Looking at the desktop-lite-debian.sh code, this should be a fairly straightforward, in-place substitution.
Relates to: Codespaces & Remote - Containers
[^1]: MySQL/Postgree are not required, user-mapping.xml file is enough: https://guacamole.apache.org/doc/gug/configuring-guacamole.html#basic-auth
Some good news - this is already intended for use in Codespaces thanks to how the service (and Remote - Containers) work.
Port forwarding in Remote - Containers and Codespaces is done over the same channel that is used to communicate with the remote host. If you are using a remote docker host with Remote - Containers, generally I'd recommend using SSH (DOCKER_HOST=ssh://).

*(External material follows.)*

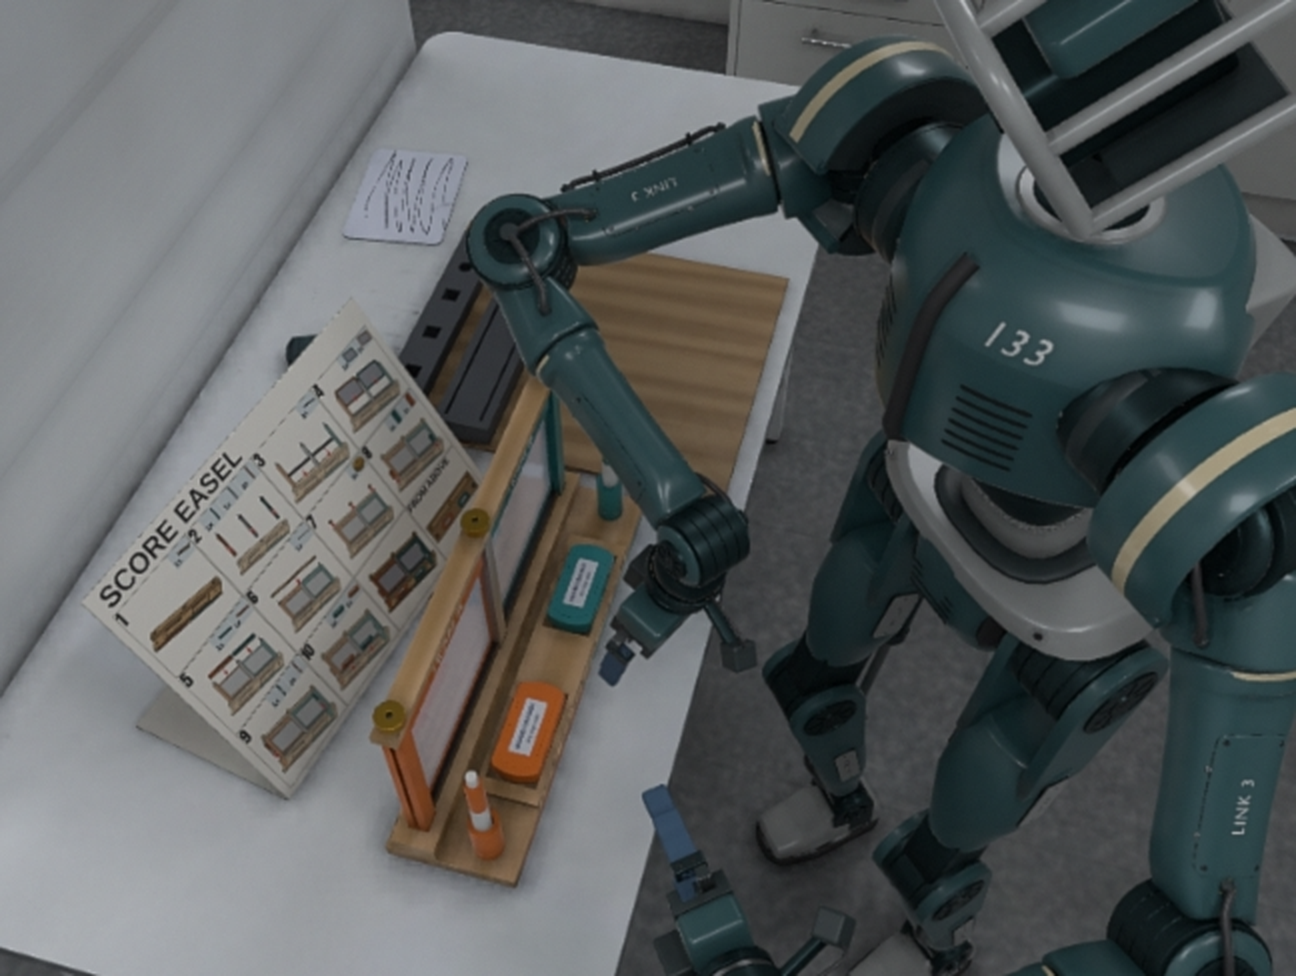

Port forwarding in Codespaces uses authenticated https requests on the web and a secure point-to-point, encrypted tunneled connection for local. In the local case, it's only the last mile from your browser to localhost that is not encrypted. (Note that, on the web, ports are not available publicly at all by default either.)

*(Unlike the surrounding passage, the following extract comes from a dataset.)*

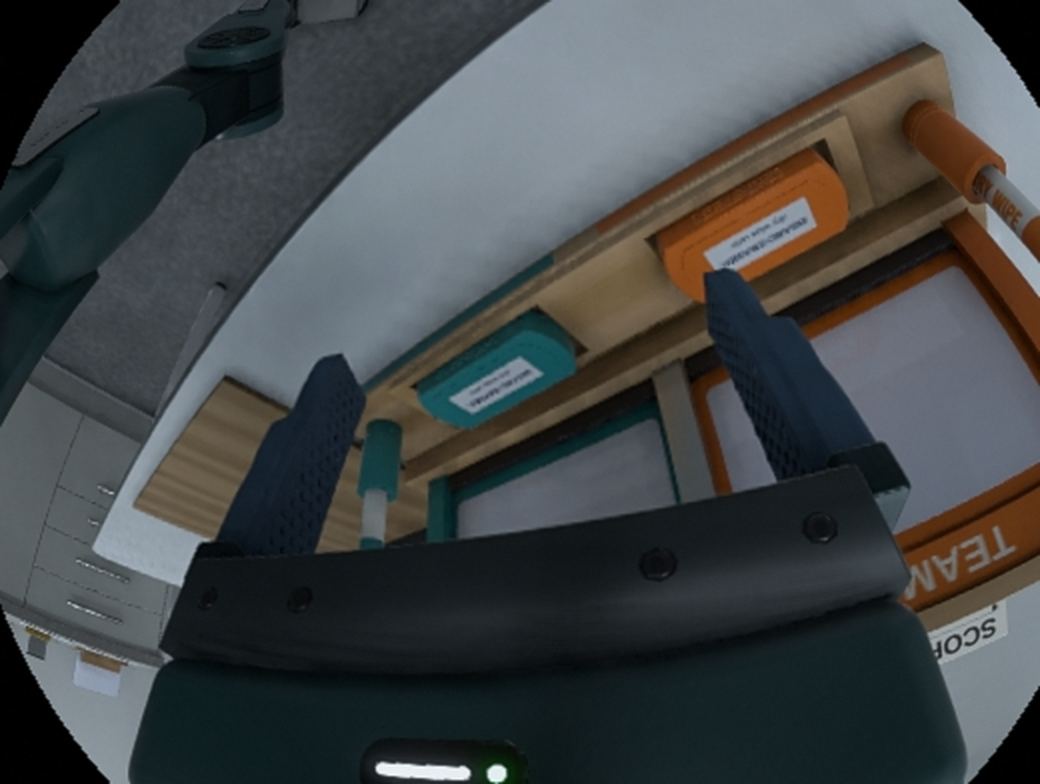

Straight Docker port publishing (e.g. -p) is not used since this would also make exposing your web application or other forwarded services insecure. In Codespaces, if you try to publish a port, it won't be accessible for that reason. You need to use port forwarding instead (forwardPorts in devcontainer.json or automated forwarding).
Also note that the actual VNC port (5901) does not need to be exposed for novNC to work. The VNC port is something you can optionally expose if you prefer to use a VNC viewer, but otherwise actual VNC connectivity is all local to the container.
Certainly guacamole is an option, but I'm not sure what this would add on top of what is already in place. We'd have to take a look at the impact of that change. I think the concern I have looking at it is it seems to need a servlet container which will drag quite a few dependencies beyond what we're already including.